A. Awal Mula Ekspedisi
Kapal pihak asing
yang pertama kali berlabuh di Nusantara adalah kapal Portugis yang
berhasil menguasai Malaka pada tahun 1511. Pada tahun 1521, untuk
pertama kalinya rempah-rempah diangkut secara lansung dari Nusantara,
tepatnya dari Maluku menuju Eropa, Ekspedisi yang memelopori pembukaan
jalur pelayaran dan perdagangan rempah-rempah ke Eropa, atau tepatnya ke
Portugis adalah Sabastian del cano. Del cano berlayar dari tidore
menuju selatan, kemudian ke Timor lalu ke arah barat daya menyeberangi
Samudra Indonesia menuju selatan Afrika hingga kemudian sampai ke laut
Atlantik dan muara Sungai Guadalquivir di Iberia Selatan, sampai
akhirnya tiba kembali di Sevilla. Rempah-rempah yang saat itu banyak
banyak digemari oleh orang Portugis antara lain cengkeh, pala, merica,
dan lainnya.
Peristiwa tersebut
menandakan bahwa Portugis telah membuka jalur pelayaran baru menuju
Nusantara. Sebelum nya, rempah-rempah dari Maluku ini harus menempuh
jalur yang berliku dan memakan waktu yang lebih lama untuk sampai di
pasaran Eropa. Dahulu rempah-rempah tersebut diangkut dari Maluku Utara
ke Hitu dan Banda, untuk kemudian diangkut ke bagian barat Indonesia
yaitu ke pelabuhan-pelabuhan di pesisir jawa, pantai timur Sumatra, dan
selat Malaka. Perjalanan laut dilanjutkan dengan melintasi laut Arab
yang memiliki dua pilihan jalur. Jalur pertama di sebelah utara, dengan
rute menuju Teluk Oman melalui selat Ormuz dan dilanjudkan ke teluk
Persia. Jalur kedua dengan rute melalui Teluk Aden dan Laut Merah hingga
Suez, kemudian Iskandariah. Melalui rute inilah sejumlah kapal asal
Arab, Persia, hingga India telah pulang-pergi melintasai barat ke timur
dan terus hingga ke Negri Tiongkok. Ada indikasi yang menunjukkan bahwa
sesudah abad ke-9, kapal-kapal Tiongkok pun mengikuti jalur perlayaran
tersebut. Menyadari akan pentingnya jalan dagang tersebut, Portugis
bermaksud untuk menguasai jalur perdagangan yang melalui rute tersebut.

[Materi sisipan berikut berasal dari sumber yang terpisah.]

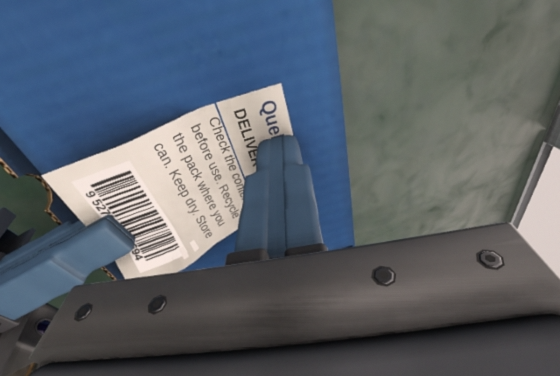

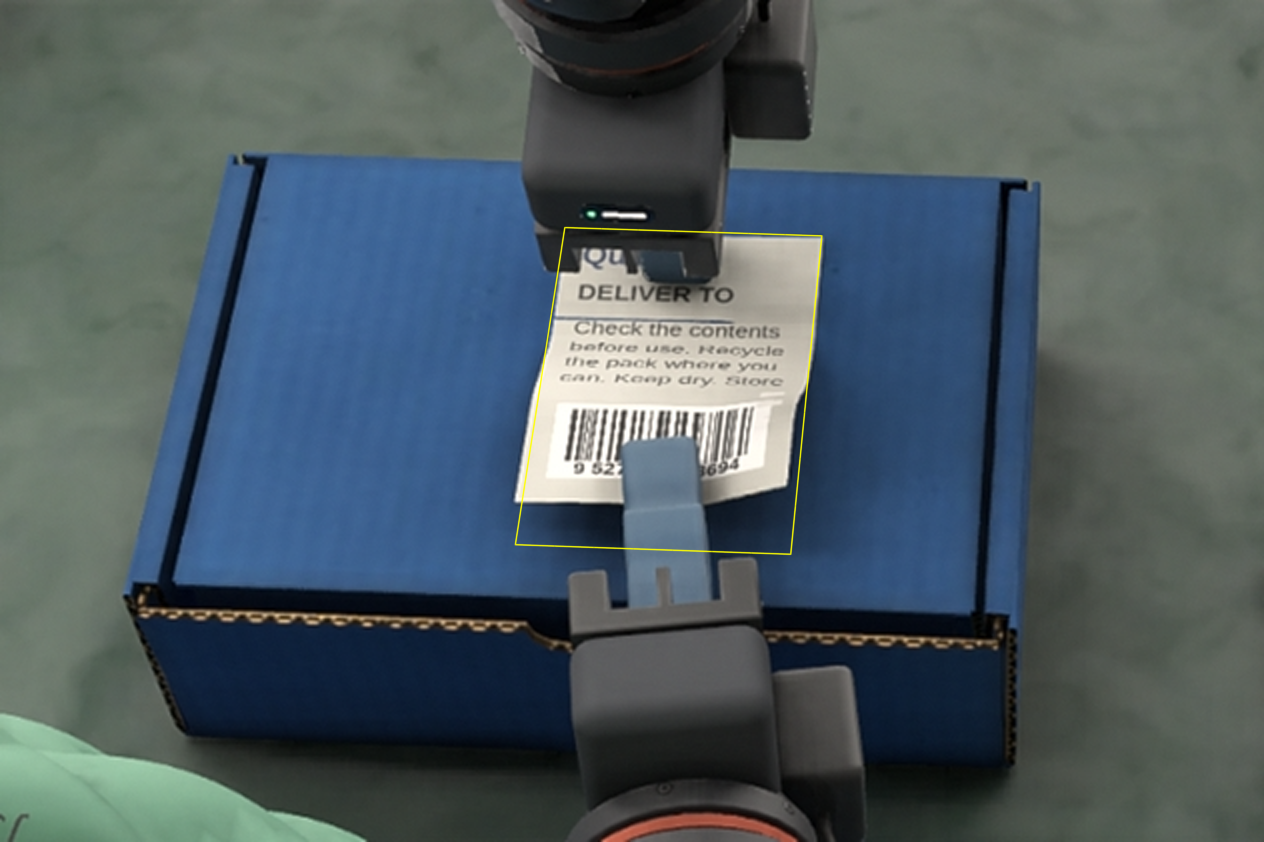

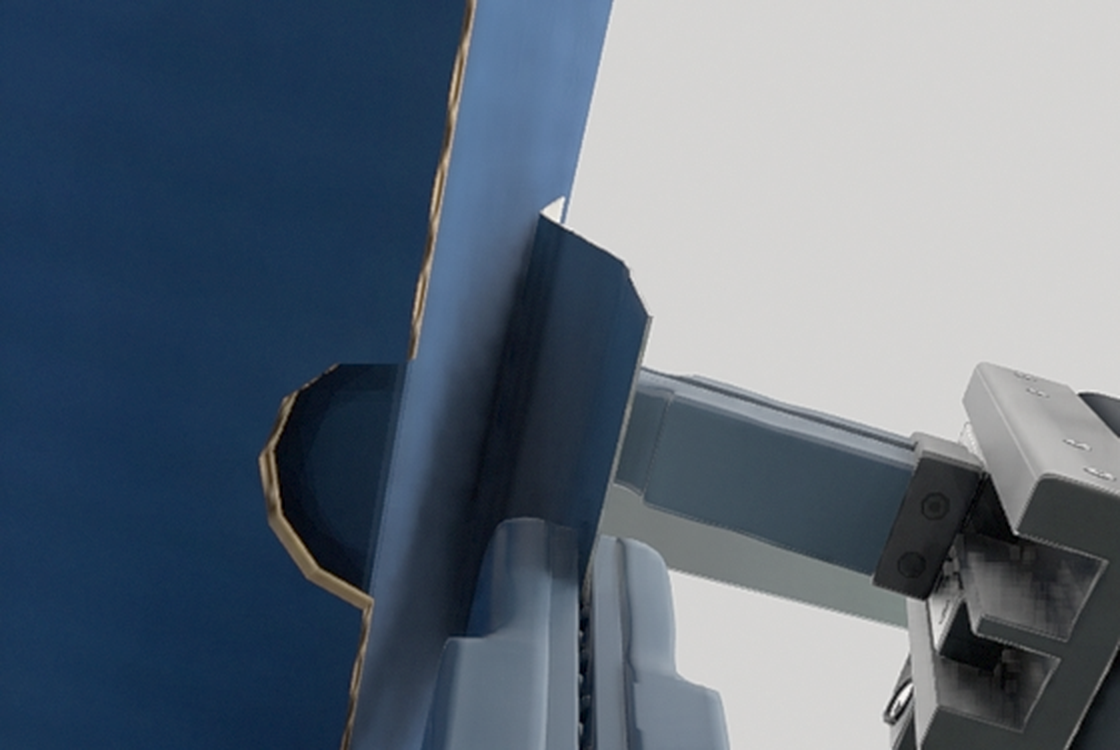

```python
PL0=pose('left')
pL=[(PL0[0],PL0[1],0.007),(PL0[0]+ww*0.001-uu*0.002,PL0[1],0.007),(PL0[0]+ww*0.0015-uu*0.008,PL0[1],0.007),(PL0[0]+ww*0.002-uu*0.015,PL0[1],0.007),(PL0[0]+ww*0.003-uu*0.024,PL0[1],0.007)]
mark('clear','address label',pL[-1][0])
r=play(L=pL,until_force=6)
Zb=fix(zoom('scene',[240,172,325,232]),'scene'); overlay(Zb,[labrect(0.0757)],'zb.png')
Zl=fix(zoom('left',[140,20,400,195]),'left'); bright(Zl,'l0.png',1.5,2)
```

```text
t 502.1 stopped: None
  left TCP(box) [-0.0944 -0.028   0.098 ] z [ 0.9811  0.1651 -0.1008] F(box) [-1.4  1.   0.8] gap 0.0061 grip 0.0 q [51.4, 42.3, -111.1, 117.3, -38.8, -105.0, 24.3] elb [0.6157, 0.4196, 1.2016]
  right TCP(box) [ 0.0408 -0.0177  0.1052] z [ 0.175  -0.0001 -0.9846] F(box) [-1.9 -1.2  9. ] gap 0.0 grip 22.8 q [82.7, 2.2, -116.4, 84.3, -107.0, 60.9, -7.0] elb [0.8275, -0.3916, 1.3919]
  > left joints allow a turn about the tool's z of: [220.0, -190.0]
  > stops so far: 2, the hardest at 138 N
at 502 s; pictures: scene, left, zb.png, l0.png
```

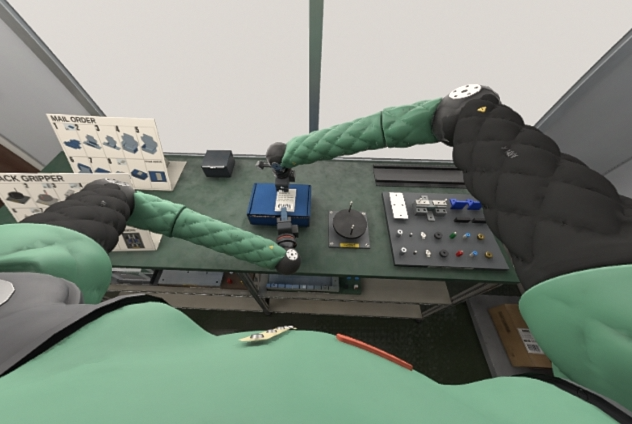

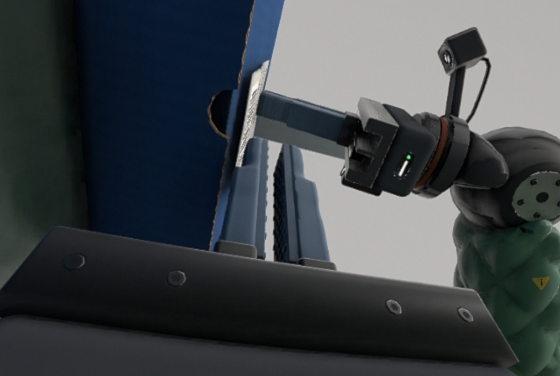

Hingga kemudian Alfonso d'Albuquerque berhasil menduduki Goa di tahun
1510, Malaka di tahun 1511, dan Ormuz di tahun 1515. Inilah asal mula
terjadinya penjajahan di Nusantara.
Setelah berhasil
menguasai Malaka, kemudian di tahun 1522 d'Albuquerque bermaksud
memperluas wilayah kekuasaannya dengan mengirim Enrique Leme ke Sunda
Penjajaran untuk meminta izin kepada penguasa saat itu untuk membangun
benteng di Sunda kelapa. Permohonan Lame dikabulkan dengan syarat mereka
bersedia membantu Sunda Pajajaran jika diserang oleh pasukan
Demak-Cirebon.
Akan tetapi, ketika
Portugis kembali di tahun 1527 untuk membangun bentenng sesuai
perjanjian sebelumnya, ternyata Sunda Kelapa telah dikuasai oleh pasukan
Demak-Cirebon di bawah pimpinan Fatahillah. Kehadiran Portugis pun
berhasil dihadang dan akhirnya mereka harus kembali ke Malaka.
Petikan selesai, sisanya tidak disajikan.